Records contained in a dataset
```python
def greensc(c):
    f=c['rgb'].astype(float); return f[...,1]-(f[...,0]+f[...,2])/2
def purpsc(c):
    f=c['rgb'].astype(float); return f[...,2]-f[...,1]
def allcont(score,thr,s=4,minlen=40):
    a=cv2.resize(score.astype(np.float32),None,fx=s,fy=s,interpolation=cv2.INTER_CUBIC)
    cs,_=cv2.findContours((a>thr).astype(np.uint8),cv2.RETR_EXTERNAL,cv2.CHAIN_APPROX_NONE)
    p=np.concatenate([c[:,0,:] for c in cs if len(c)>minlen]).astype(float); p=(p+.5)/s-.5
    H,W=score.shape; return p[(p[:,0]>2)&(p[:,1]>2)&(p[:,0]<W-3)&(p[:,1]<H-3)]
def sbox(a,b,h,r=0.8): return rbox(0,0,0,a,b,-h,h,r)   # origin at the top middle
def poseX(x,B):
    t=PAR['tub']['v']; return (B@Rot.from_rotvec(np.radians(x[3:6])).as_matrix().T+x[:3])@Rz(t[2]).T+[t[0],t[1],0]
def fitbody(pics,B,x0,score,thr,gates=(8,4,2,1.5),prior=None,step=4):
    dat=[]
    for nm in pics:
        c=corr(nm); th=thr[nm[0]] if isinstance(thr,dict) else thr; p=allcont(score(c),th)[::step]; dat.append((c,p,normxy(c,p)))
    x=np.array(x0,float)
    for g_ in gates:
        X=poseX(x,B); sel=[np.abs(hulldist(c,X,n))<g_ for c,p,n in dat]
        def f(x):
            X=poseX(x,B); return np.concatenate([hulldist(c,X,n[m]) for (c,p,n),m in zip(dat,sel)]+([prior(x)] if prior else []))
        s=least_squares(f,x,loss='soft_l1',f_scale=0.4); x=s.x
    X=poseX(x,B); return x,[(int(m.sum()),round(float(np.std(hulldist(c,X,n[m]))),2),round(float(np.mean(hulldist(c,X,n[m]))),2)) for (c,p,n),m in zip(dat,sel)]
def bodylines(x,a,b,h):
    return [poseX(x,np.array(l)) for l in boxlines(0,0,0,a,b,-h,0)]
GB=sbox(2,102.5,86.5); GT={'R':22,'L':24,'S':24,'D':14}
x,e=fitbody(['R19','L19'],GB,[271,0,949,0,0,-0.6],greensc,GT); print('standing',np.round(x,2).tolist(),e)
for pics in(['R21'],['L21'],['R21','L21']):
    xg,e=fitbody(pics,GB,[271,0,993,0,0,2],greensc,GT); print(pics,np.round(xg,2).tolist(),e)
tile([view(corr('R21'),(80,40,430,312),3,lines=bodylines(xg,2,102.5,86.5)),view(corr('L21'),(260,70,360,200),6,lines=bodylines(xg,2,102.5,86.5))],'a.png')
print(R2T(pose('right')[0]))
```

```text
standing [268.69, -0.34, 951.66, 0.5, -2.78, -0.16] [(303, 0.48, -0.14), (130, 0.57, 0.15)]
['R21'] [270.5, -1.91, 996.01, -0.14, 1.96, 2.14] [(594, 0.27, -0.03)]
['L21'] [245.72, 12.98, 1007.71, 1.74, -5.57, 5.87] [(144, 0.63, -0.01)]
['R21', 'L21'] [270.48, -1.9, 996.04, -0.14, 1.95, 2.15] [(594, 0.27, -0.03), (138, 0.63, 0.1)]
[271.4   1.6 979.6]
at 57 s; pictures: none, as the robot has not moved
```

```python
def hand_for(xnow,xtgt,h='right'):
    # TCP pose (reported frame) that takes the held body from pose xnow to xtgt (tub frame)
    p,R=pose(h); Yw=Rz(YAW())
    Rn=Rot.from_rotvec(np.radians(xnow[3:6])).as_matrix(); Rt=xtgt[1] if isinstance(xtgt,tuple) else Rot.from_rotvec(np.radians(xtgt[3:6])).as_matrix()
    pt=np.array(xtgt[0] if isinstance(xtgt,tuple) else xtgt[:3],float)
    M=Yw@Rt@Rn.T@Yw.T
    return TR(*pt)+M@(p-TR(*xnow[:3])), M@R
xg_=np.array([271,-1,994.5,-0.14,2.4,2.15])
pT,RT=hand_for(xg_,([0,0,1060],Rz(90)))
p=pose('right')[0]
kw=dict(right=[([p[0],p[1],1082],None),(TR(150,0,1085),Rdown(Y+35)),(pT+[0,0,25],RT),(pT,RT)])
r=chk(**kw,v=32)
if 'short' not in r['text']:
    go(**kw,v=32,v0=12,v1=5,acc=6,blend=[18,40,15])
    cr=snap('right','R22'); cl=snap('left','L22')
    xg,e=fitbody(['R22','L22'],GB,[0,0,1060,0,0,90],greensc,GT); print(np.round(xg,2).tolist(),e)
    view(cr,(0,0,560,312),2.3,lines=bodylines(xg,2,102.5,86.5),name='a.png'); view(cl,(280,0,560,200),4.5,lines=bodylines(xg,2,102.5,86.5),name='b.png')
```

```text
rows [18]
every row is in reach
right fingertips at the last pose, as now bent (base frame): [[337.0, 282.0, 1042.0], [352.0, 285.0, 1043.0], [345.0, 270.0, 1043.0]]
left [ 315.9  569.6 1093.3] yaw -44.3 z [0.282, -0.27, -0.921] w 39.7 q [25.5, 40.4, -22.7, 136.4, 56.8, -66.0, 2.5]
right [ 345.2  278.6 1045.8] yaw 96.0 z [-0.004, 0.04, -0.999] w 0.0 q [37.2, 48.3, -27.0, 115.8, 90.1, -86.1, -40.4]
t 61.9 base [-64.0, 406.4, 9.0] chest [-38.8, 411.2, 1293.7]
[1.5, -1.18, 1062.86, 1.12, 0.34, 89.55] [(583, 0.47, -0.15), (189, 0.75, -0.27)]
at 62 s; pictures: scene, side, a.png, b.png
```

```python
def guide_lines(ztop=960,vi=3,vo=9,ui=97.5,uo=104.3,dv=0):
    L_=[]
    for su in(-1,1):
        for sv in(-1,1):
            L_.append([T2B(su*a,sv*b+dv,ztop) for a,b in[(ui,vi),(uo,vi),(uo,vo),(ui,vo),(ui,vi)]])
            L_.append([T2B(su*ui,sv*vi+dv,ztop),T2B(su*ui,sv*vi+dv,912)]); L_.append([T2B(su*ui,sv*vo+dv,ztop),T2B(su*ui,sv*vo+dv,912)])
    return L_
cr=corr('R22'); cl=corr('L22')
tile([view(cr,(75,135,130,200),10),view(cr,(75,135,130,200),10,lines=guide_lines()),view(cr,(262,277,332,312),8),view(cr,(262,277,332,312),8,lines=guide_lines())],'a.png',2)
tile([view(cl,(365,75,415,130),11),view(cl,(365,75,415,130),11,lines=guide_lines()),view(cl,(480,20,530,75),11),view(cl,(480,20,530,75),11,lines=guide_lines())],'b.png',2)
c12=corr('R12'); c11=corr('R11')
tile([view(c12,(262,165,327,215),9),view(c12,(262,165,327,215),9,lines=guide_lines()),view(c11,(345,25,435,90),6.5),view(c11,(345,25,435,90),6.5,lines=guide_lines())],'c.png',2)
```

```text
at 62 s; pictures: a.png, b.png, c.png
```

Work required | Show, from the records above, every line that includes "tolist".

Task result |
x,e=fitbody(['R19','L19'],GB,[271,0,949,0,0,-0.6],greensc,GT); print('standing',np.round(x,2).tolist(),e)
    xg,e=fitbody(pics,GB,[271,0,993,0,0,2],greensc,GT); print(pics,np.round(xg,2).tolist(),e)
    xg,e=fitbody(['R22','L22'],GB,[0,0,1060,0,0,90],greensc,GT); print(np.round(xg,2).tolist(),e)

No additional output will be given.